リアルな光と影、これだけでも視聴者や観客は物語にのめり込みやすくなる。日本でも、高い支持を誇る大河ドラマや、近年では凝った照明を作っている『相棒』、影で迫力を生んだ往年の『必殺』シリーズなど、ドラマの人気度と優れた絵作りは決して無関係ではない。逆に、TVや映画を観ている時に、「あ、これセットだな...」とか、「スタジオの明かり、そのままだな...」とか、「コントみたいだな、この映像...」、と少しでも我々に思わせてしまったら、作り手の負けである。その時点で視聴者/観客は物語に没頭できないからだ。

カメラワークや照明に工夫の見られない作品には、まともな時間(=予算配分)がかけられていない、と思って間違いない。

そんな視点からいろんな作品を観ていただければ、吟味する"眼"は養われ、より面白く楽しんでいただくことができるだろう。
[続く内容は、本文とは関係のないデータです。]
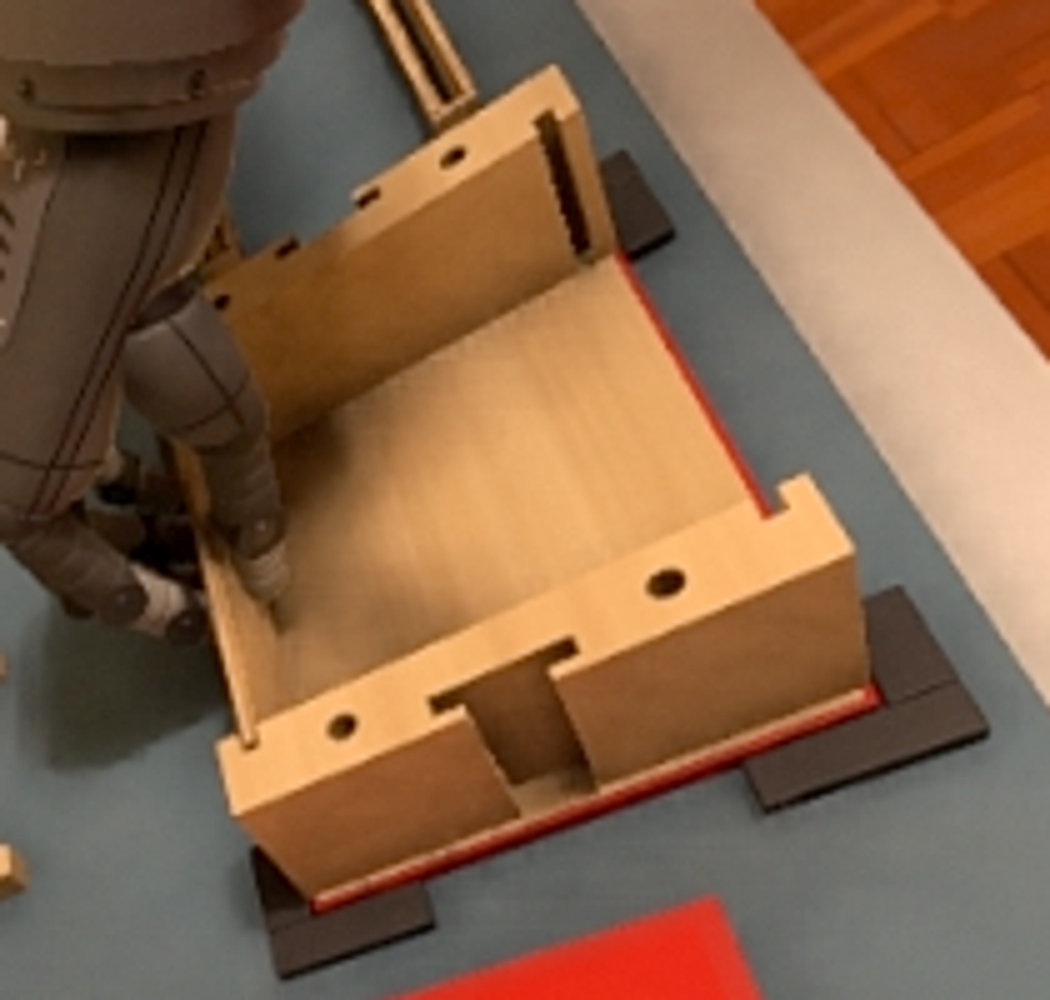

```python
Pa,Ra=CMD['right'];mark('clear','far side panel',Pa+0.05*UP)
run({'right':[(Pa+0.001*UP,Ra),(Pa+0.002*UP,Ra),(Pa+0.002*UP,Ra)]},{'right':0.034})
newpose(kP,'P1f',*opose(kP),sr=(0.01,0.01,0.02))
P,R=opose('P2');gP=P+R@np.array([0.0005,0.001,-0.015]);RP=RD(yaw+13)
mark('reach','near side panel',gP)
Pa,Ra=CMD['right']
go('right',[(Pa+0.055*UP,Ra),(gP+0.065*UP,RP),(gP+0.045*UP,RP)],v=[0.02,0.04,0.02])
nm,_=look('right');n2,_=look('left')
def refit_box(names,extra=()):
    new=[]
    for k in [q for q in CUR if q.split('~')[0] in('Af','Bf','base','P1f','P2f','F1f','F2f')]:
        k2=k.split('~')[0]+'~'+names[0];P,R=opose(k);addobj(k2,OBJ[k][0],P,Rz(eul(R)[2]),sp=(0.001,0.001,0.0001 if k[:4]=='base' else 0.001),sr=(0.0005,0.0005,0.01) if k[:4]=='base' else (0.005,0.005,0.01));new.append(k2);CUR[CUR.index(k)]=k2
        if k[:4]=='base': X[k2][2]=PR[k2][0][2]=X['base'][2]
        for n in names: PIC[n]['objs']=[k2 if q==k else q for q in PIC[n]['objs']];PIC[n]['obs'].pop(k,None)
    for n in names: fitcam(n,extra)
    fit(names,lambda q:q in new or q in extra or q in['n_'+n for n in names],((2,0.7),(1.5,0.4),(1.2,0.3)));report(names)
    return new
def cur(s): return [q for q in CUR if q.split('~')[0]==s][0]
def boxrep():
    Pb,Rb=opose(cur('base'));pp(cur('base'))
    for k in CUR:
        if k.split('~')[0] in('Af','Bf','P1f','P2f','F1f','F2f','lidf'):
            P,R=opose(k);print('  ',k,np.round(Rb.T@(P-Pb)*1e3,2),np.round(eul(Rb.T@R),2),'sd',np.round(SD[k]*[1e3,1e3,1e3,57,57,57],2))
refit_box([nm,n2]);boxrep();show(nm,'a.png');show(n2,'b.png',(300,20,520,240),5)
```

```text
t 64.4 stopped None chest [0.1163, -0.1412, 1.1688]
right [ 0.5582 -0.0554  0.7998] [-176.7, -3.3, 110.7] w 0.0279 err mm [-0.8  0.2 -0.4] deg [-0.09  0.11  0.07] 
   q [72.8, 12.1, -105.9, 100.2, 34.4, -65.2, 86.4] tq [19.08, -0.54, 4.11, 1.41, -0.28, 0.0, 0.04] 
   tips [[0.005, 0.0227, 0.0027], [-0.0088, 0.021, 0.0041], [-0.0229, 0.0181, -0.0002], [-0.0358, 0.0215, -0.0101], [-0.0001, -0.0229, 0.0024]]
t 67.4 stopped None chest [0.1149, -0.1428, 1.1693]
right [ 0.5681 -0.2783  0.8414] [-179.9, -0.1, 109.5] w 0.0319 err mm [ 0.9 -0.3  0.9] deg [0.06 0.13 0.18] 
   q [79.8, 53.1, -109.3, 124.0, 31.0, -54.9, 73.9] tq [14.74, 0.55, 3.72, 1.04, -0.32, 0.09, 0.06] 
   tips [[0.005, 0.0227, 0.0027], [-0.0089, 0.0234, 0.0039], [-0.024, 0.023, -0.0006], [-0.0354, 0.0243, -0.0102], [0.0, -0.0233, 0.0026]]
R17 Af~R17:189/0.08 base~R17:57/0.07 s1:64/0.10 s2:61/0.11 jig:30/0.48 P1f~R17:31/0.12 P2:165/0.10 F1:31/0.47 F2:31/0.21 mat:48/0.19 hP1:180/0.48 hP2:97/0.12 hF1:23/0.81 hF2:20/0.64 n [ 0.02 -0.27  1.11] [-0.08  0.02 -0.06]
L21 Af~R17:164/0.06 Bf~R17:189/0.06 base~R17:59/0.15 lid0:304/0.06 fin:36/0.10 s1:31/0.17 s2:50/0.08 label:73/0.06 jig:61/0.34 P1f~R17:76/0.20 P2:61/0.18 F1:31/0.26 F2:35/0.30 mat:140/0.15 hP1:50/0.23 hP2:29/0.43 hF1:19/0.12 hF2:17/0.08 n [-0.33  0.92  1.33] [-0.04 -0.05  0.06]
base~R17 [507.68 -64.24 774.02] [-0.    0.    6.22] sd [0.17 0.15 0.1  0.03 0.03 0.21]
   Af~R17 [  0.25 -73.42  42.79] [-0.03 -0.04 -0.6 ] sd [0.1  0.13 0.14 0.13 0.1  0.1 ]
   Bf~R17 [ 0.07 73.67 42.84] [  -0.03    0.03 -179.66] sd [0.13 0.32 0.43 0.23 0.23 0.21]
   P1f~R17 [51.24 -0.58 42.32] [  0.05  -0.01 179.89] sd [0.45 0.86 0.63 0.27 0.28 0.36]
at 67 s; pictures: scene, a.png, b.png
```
先日、NYでコロンビア大学の映画学科の短編映画に出演する機会をいただいた。大学のフィルムといっても、某プロダクション会社がバックアップした優れた製作体制だった。学生とプロの混成チームである。その打ち上げパーティーの時に、若い照明チーフが言った。例えば、部屋でろうそく一本の明かりしかないシーンを撮っているとする。実際のセットでは、人物や壁や家具にもあらゆる角度から照明は当たっている。「でもね、観客に、(ろうそく以外の)照明が当たってる、と感じさせたら、その仕事はダメなんだよ」

学生フィルムの若いクルーのその言葉に、僕は心の中で唸った。

こういう一人ひとりの、妥協のない意識が、尊い。